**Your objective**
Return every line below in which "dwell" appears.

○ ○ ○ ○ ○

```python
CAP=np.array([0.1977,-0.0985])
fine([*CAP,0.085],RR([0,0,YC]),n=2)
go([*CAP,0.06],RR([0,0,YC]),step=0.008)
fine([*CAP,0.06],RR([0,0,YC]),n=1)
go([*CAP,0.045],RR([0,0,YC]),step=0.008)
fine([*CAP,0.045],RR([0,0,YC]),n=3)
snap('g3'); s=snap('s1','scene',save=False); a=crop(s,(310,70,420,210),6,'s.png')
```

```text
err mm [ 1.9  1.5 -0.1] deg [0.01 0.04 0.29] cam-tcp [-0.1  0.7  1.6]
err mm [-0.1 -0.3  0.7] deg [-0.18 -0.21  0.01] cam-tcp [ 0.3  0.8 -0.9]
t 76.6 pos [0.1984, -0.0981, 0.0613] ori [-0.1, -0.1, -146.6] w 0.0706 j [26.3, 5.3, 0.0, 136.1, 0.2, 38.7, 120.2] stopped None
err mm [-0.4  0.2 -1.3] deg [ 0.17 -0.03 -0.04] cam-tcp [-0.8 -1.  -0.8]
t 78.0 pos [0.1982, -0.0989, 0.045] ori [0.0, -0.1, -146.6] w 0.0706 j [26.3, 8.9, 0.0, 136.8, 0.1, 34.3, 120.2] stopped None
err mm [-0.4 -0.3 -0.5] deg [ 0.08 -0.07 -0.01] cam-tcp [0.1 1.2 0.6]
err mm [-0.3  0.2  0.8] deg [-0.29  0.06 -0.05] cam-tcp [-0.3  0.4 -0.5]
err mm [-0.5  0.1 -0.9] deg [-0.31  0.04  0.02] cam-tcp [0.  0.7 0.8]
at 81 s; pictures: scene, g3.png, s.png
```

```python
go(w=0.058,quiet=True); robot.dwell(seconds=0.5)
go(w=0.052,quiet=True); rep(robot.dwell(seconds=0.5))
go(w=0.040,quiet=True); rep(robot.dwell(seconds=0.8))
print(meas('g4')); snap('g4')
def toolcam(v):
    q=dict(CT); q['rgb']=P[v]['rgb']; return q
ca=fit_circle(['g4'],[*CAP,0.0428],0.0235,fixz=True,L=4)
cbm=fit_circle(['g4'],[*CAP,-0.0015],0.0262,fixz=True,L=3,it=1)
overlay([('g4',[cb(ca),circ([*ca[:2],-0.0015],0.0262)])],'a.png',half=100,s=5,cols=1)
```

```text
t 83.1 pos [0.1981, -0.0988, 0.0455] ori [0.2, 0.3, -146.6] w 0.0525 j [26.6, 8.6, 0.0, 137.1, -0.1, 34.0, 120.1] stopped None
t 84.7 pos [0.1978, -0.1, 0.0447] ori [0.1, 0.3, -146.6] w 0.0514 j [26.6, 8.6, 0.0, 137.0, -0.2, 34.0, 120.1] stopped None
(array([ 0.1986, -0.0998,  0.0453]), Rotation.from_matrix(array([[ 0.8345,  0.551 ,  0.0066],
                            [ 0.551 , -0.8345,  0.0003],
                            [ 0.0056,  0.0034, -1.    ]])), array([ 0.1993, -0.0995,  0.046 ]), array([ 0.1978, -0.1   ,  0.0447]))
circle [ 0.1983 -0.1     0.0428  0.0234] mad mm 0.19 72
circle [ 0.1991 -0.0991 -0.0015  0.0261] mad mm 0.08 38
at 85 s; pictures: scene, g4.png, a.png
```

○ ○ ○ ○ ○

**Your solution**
go(w=0.058,quiet=True); robot.dwell(seconds=0.5)
go(w=0.052,quiet=True); rep(robot.dwell(seconds=0.5))
go(w=0.040,quiet=True); rep(robot.dwell(seconds=0.8))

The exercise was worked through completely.